From ancient times, Bengal and Persia had been in contact with each other and there were many trading posts around coastal Bengal. As people converted to Islam, they became acquainted with Persian, the language of the Sufi preachers. Bengal witnessed an influx of Persian scholars, lawyers, teachers and clerics. The influence of the language spread rapidly after it gained the status of court language for over 600 years (1203–1837 AD) under the Delhi Sultanate, Bengal Sultanate and Bengal Subah. Thousands of Persian books and manuscripts were published in Bengal. The period of Sultan Ghiyathuddin Azam Shah's reign is described as the "golden age of Persian literature in Bengal". Its stature was illustrated by the Sultan's own correspondence and collaboration with the Persian poet Hafez; a poem which can be found in the Divan of Hafez today.
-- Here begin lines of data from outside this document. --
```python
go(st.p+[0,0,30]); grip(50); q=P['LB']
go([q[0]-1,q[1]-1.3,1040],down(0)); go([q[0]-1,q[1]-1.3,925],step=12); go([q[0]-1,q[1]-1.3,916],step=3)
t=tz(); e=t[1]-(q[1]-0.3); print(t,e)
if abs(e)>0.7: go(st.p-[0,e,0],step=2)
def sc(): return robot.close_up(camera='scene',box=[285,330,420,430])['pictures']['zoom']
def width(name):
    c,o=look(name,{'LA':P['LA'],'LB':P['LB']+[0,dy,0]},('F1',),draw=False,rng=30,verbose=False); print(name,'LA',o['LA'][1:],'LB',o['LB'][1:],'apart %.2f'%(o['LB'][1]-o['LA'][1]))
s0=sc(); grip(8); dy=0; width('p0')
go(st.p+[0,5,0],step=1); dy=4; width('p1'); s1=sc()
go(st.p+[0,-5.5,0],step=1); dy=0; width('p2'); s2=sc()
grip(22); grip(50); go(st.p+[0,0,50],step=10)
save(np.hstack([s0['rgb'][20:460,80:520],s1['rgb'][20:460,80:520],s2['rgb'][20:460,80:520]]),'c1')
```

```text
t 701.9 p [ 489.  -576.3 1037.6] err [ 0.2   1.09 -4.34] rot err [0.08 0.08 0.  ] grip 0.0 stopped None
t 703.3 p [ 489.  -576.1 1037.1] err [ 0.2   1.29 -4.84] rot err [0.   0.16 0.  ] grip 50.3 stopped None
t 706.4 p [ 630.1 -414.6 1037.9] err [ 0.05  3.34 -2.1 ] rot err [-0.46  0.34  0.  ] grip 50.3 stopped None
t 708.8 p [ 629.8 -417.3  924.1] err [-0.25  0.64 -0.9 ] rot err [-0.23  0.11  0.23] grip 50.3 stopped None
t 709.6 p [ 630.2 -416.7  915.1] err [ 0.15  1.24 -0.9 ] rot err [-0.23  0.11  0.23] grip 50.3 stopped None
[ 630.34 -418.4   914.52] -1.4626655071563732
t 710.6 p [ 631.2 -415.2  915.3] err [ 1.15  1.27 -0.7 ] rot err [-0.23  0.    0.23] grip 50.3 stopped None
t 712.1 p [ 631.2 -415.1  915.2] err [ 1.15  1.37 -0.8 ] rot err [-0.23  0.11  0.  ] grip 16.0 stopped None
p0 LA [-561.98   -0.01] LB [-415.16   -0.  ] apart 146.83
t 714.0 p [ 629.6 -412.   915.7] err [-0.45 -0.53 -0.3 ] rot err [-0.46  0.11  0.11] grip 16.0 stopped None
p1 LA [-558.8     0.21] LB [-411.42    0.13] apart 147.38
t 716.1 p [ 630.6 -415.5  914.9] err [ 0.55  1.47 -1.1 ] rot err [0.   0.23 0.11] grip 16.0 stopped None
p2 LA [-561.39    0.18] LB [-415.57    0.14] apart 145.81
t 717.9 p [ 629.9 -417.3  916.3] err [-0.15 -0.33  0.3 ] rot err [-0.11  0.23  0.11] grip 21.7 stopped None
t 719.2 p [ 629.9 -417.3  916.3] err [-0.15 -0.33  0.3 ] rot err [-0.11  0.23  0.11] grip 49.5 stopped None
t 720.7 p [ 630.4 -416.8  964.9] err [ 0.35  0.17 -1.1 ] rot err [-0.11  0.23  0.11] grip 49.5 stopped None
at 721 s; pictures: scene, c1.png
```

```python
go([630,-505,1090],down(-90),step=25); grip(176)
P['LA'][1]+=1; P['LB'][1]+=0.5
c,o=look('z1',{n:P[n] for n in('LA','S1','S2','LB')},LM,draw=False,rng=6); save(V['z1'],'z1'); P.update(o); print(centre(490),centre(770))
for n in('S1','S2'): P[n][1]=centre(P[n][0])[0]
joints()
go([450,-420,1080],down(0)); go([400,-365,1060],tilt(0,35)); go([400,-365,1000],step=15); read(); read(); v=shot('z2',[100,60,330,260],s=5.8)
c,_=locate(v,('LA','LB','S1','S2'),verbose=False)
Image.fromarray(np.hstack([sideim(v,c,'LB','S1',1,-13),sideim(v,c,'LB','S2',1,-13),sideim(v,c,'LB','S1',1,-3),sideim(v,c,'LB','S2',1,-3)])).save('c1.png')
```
Presently, Persian is taught in some madrasas, mostly those belonging to the Befaqul Madarisil Arabia Bangladesh board, as well as at the University of Dhaka.

Dobhashi refers to a historical register of Bengali with significant Persian influence, similar to the influence of Persian on Urdu.

===Urdu===

Urdu (اردو) was an official language in post-partition 1947 to 1971. It is still spoken by the settlers from Bihar and Uttar Pradesh. They are living in Saidpur, Dhaka particularly Old Dhaka, and other parts of Bangladesh.